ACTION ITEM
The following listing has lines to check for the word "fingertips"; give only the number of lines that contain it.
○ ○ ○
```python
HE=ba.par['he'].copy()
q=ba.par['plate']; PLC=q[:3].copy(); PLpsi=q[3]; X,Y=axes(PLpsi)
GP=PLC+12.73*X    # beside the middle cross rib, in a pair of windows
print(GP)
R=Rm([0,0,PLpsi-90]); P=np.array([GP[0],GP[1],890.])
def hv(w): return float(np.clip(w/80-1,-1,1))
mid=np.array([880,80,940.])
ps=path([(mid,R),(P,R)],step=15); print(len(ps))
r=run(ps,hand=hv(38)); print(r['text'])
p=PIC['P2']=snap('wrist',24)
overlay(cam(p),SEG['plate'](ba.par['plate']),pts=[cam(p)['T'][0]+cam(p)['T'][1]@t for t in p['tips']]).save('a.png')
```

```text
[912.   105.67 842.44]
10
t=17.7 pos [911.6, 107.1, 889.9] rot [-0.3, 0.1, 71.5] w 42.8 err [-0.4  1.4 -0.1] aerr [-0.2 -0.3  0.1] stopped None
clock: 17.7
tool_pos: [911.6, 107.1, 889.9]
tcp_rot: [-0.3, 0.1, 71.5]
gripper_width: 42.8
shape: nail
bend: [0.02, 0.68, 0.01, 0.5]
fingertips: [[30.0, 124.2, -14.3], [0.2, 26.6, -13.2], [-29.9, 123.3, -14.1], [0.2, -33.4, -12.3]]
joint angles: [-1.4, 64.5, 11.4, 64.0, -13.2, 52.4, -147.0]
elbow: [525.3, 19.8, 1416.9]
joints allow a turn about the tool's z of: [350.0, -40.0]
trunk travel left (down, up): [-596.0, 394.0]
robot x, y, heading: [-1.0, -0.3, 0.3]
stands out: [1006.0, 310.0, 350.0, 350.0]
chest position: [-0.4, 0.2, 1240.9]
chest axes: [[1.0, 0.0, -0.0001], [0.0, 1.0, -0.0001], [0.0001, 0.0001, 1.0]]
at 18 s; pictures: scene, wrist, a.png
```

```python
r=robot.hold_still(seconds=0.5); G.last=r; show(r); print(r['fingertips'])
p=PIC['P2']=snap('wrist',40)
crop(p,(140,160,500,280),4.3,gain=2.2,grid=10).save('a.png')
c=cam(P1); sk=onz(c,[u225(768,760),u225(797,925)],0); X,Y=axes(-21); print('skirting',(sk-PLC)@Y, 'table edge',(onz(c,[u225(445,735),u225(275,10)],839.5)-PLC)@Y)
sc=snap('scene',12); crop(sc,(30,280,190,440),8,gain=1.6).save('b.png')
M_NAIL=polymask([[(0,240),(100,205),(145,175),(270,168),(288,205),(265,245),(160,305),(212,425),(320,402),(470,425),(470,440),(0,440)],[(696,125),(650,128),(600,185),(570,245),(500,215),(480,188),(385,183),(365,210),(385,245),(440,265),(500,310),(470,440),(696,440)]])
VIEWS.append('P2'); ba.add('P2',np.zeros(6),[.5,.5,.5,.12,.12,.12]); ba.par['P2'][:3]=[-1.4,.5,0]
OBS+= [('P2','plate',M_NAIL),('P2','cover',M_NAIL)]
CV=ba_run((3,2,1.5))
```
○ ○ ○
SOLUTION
2